As an undergraduate I read almost everything written by J. I. Packer, John Stott, Martyn Lloyd-Jones and Francis Schaeffer. For all their discernible faults, these four men rank among the foremost spiritual giants of the twentieth century and the great moulders of classical evangelical theology, ministry and evangelism in the last sixty years.
If you know anything of their lives and ministries they also appear to be conspicuously out of step with the glitzy celebratory culture that pervades twenty first century evangelicalism.
Colin Duriez has done a remarkable job of recording the life of Schaeffer. His biography Francis Schaeffer: An Authentic Life has the virtues of being interesting, honest and accessible.
Francis Schaeffer was a fascinating human being; born in 1912, he was an only child and grew up in a working class home in Pennsylvania. The story of how he was brought to faith, his call to pastoral ministry, his early encounters with and love of music, art and philosophy, make for fascinating reading. I will in due course write more about the man, how he was moulded by God (including the secondary causes and relationships that shaped him), and his thought and influence.
Francis Schaeffer has a lot to teach us about true authenticity in ministry today. We have temptations that he can help us with, sub-cultural maladies that he can help us identify and avoid. There is an ugly superficiality in evangelical ministry, a grubby clamouring for recognition, a lip service paid to our usefulness to God outside of the spotlight.
Here are some of the themes that I want to explore in future posts:
Schaeffer was a man with an unseen ministry for most of his life, his public significance came very late on. What can we learn from this faithfulness in obscurity, and in working with small groups of people, in an age where usefulness and importance is confused with the size of the church you lead and the conferences you speak at? How did we ever get into the mess of thinking that the best men to follow are easy to spot because they occupy the biggest platforms?

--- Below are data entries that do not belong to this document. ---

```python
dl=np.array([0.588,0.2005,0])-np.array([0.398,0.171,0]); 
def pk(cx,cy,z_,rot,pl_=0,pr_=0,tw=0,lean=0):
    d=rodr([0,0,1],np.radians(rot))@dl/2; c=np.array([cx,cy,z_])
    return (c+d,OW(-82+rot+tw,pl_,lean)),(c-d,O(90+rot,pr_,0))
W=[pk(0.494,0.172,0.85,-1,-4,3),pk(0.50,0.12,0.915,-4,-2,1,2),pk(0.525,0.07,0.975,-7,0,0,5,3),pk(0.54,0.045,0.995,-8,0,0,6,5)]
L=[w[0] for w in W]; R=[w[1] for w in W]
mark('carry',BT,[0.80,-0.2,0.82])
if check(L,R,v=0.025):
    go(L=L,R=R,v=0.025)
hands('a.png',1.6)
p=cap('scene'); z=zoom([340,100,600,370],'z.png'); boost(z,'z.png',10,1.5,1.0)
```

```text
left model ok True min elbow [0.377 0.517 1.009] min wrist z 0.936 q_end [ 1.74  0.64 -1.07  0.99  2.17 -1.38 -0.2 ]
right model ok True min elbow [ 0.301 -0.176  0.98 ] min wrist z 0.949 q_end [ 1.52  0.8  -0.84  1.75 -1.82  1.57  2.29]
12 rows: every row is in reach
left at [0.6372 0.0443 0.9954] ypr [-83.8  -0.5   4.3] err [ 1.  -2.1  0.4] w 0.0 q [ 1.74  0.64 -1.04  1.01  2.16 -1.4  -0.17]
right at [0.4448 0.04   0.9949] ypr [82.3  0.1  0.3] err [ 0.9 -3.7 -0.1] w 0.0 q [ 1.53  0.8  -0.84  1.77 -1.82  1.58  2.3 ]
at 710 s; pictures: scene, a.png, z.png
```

Schaeffer was a man of remarkable integrity. In the early 1950s he faced up to the painful lack of reality in his own experience and that of the separatist circle that he was part of. He faced it with courage and honesty and was not afraid to re-think everything he had believed and stood for. In the preface to his book True Spirituality he wrote:
I told Edith that for the sake of honesty I had to go all the way back to my agnosticism and think through the whole matter. I'm sure that this was a difficult time for her, and I'm sure that she prayed much for me in those days.It was a crisis of authenticity, and a far cry from the kind of authenticity applauded today that merely apes secular mores.
Schaeffer was a man of marked compassion toward people. He was a man who cared for the despair of the Western world, and a man who cared enough to do the hard work in order to understand the thinking and feeling of unbelievers.
But beyond that, anyone who has watched his series How should we then live? can see in his eyes and hear in his voice a great sensitivity for those who live without God and without hope in this world.
His love for people, for individuals, his ability to speak to large audiences just as if he was speaking to one person sat on a chair opposite him, is something that can teach us a great deal.
There is a warmth and a humanity, a sadness and a depth of feeling, a winsomeness and love in his communication of the truth of God that is, in many ways, the missing note in so much apologetic ministry today. The tears of Schaeffer in telling the truth of the gospel are worth more than smugness and hardness that sadly can accompany our own efforts.
Pick up and read the books of Francis Schaeffer and the Colin Duriez's biography of the man.